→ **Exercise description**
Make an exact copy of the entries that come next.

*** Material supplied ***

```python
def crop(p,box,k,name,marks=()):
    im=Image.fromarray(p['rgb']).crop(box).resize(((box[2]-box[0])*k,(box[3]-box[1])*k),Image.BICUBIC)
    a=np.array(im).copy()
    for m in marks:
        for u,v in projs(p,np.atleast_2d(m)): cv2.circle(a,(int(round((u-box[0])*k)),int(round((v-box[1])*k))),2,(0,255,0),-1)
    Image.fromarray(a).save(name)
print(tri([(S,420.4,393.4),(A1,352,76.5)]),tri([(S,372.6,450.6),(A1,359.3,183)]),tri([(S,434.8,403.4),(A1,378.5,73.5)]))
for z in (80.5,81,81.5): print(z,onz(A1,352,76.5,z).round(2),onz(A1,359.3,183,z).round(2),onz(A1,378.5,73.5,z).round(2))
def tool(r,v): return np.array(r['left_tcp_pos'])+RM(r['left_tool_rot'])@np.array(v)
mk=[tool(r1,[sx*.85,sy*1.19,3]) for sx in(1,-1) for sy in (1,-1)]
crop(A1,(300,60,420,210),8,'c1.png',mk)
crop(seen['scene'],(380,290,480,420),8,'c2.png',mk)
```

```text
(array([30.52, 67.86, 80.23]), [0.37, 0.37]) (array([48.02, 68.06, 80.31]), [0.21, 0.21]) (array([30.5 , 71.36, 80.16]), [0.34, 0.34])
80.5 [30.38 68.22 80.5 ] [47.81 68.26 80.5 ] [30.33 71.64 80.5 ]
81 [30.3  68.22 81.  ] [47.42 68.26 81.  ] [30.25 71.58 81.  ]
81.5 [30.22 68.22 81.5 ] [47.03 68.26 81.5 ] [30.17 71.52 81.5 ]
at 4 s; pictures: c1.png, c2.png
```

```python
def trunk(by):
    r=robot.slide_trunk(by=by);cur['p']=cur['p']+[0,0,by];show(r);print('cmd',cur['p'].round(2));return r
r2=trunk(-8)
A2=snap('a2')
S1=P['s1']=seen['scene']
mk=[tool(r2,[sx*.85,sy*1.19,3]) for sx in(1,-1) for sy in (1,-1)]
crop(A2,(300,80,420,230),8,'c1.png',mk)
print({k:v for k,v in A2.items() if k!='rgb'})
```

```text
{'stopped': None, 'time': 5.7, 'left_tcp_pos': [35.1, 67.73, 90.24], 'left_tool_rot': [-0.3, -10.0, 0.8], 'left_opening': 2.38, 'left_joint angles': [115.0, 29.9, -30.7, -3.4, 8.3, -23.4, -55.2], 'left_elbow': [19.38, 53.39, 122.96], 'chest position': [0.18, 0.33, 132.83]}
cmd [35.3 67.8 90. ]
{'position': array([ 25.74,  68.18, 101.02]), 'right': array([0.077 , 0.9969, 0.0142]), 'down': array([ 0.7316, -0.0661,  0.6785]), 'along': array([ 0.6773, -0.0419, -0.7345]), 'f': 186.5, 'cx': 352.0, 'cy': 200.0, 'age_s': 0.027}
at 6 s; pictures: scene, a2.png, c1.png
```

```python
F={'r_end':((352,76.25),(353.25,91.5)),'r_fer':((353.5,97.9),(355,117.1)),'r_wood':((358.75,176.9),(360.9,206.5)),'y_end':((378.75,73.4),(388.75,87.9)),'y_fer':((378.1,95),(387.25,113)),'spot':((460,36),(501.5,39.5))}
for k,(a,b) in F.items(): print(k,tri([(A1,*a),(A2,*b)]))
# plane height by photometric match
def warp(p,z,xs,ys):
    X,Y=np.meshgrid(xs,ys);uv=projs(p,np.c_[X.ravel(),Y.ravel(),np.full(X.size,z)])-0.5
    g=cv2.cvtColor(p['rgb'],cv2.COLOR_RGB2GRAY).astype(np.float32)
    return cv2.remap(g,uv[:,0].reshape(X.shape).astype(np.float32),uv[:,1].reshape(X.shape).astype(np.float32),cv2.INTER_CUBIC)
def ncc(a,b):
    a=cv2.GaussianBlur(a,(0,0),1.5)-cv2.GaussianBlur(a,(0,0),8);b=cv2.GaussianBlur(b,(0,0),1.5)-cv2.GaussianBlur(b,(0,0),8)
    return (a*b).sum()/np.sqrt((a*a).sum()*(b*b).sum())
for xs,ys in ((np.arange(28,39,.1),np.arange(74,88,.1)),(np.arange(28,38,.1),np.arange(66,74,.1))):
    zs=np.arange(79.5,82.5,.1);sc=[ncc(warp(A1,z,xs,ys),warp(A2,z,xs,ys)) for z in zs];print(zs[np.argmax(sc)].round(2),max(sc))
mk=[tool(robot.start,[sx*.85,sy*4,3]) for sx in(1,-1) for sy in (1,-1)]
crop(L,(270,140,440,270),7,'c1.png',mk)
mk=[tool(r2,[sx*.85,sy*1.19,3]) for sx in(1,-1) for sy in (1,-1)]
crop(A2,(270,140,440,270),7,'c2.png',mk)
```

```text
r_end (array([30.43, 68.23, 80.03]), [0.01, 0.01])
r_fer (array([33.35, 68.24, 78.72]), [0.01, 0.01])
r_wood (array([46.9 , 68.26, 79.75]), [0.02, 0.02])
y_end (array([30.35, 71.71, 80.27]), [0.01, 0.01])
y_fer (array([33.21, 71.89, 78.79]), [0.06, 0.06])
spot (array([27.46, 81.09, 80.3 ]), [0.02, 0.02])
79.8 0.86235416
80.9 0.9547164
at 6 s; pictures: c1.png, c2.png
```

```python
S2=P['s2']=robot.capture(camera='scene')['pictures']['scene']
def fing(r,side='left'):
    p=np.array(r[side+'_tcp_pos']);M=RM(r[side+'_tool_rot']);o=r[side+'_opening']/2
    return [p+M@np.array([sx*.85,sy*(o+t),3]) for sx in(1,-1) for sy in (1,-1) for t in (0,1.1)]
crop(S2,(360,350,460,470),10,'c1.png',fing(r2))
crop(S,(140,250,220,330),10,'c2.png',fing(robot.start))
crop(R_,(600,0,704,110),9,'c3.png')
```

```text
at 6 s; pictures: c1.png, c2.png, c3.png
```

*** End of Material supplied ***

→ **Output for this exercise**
```python
def crop(p,box,k,name,marks=()):
    im=Image.fromarray(p['rgb']).crop(box).resize(((box[2]-box[0])*k,(box[3]-box[1])*k),Image.BICUBIC)
    a=np.array(im).copy()
    for m in marks:
        for u,v in projs(p,np.atleast_2d(m)): cv2.circle(a,(int(round((u-box[0])*k)),int(round((v-box[1])*k))),2,(0,255,0),-1)
    Image.fromarray(a).save(name)
print(tri([(S,420.4,393.4),(A1,352,76.5)]),tri([(S,372.6,450.6),(A1,359.3,183)]),tri([(S,434.8,403.4),(A1,378.5,73.5)]))
for z in (80.5,81,81.5): print(z,onz(A1,352,76.5,z).round(2),onz(A1,359.3,183,z).round(2),onz(A1,378.5,73.5,z).round(2))
def tool(r,v): return np.array(r['left_tcp_pos'])+RM(r['left_tool_rot'])@np.array(v)
mk=[tool(r1,[sx*.85,sy*1.19,3]) for sx in(1,-1) for sy in (1,-1)]
crop(A1,(300,60,420,210),8,'c1.png',mk)
crop(seen['scene'],(380,290,480,420),8,'c2.png',mk)
```

```text
(array([30.52, 67.86, 80.23]), [0.37, 0.37]) (array([48.02, 68.06, 80.31]), [0.21, 0.21]) (array([30.5 , 71.36, 80.16]), [0.34, 0.34])
80.5 [30.38 68.22 80.5 ] [47.81 68.26 80.5 ] [30.33 71.64 80.5 ]
81 [30.3  68.22 81.  ] [47.42 68.26 81.  ] [30.25 71.58 81.  ]
81.5 [30.22 68.22 81.5 ] [47.03 68.26 81.5 ] [30.17 71.52 81.5 ]
at 4 s; pictures: c1.png, c2.png
```

```python
def trunk(by):
    r=robot.slide_trunk(by=by);cur['p']=cur['p']+[0,0,by];show(r);print('cmd',cur['p'].round(2));return r
r2=trunk(-8)
A2=snap('a2')
S1=P['s1']=seen['scene']
mk=[tool(r2,[sx*.85,sy*1.19,3]) for sx in(1,-1) for sy in (1,-1)]
crop(A2,(300,80,420,230),8,'c1.png',mk)
print({k:v for k,v in A2.items() if k!='rgb'})
```

```text
{'stopped': None, 'time': 5.7, 'left_tcp_pos': [35.1, 67.73, 90.24], 'left_tool_rot': [-0.3, -10.0, 0.8], 'left_opening': 2.38, 'left_joint angles': [115.0, 29.9, -30.7, -3.4, 8.3, -23.4, -55.2], 'left_elbow': [19.38, 53.39, 122.96], 'chest position': [0.18, 0.33, 132.83]}
cmd [35.3 67.8 90. ]
{'position': array([ 25.74,  68.18, 101.02]), 'right': array([0.077 , 0.9969, 0.0142]), 'down': array([ 0.7316, -0.0661,  0.6785]), 'along': array([ 0.6773, -0.0419, -0.7345]), 'f': 186.5, 'cx': 352.0, 'cy': 200.0, 'age_s': 0.027}
at 6 s; pictures: scene, a2.png, c1.png
```

```python
F={'r_end':((352,76.25),(353.25,91.5)),'r_fer':((353.5,97.9),(355,117.1)),'r_wood':((358.75,176.9),(360.9,206.5)),'y_end':((378.75,73.4),(388.75,87.9)),'y_fer':((378.1,95),(387.25,113)),'spot':((460,36),(501.5,39.5))}
for k,(a,b) in F.items(): print(k,tri([(A1,*a),(A2,*b)]))
# plane height by photometric match
def warp(p,z,xs,ys):
    X,Y=np.meshgrid(xs,ys);uv=projs(p,np.c_[X.ravel(),Y.ravel(),np.full(X.size,z)])-0.5
    g=cv2.cvtColor(p['rgb'],cv2.COLOR_RGB2GRAY).astype(np.float32)
    return cv2.remap(g,uv[:,0].reshape(X.shape).astype(np.float32),uv[:,1].reshape(X.shape).astype(np.float32),cv2.INTER_CUBIC)
def ncc(a,b):
    a=cv2.GaussianBlur(a,(0,0),1.5)-cv2.GaussianBlur(a,(0,0),8);b=cv2.GaussianBlur(b,(0,0),1.5)-cv2.GaussianBlur(b,(0,0),8)
    return (a*b).sum()/np.sqrt((a*a).sum()*(b*b).sum())
for xs,ys in ((np.arange(28,39,.1),np.arange(74,88,.1)),(np.arange(28,38,.1),np.arange(66,74,.1))):
    zs=np.arange(79.5,82.5,.1);sc=[ncc(warp(A1,z,xs,ys),warp(A2,z,xs,ys)) for z in zs];print(zs[np.argmax(sc)].round(2),max(sc))
mk=[tool(robot.start,[sx*.85,sy*4,3]) for sx in(1,-1) for sy in (1,-1)]
crop(L,(270,140,440,270),7,'c1.png',mk)
mk=[tool(r2,[sx*.85,sy*1.19,3]) for sx in(1,-1) for sy in (1,-1)]
crop(A2,(270,140,440,270),7,'c2.png',mk)
```

```text
r_end (array([30.43, 68.23, 80.03]), [0.01, 0.01])
r_fer (array([33.35, 68.24, 78.72]), [0.01, 0.01])
r_wood (array([46.9 , 68.26, 79.75]), [0.02, 0.02])
y_end (array([30.35, 71.71, 80.27]), [0.01, 0.01])
y_fer (array([33.21, 71.89, 78.79]), [0.06, 0.06])
spot (array([27.46, 81.09, 80.3 ]), [0.02, 0.02])
79.8 0.86235416
80.9 0.9547164
at 6 s; pictures: c1.png, c2.png
```

```python
S2=P['s2']=robot.capture(camera='scene')['pictures']['scene']
def fing(r,side='left'):
    p=np.array(r[side+'_tcp_pos']);M=RM(r[side+'_tool_rot']);o=r[side+'_opening']/2
    return [p+M@np.array([sx*.85,sy*(o+t),3]) for sx in(1,-1) for sy in (1,-1) for t in (0,1.1)]
crop(S2,(360,350,460,470),10,'c1.png',fing(r2))
crop(S,(140,250,220,330),10,'c2.png',fing(robot.start))
crop(R_,(600,0,704,110),9,'c3.png')
```

```text
at 6 s; pictures: c1.png, c2.png, c3.png
```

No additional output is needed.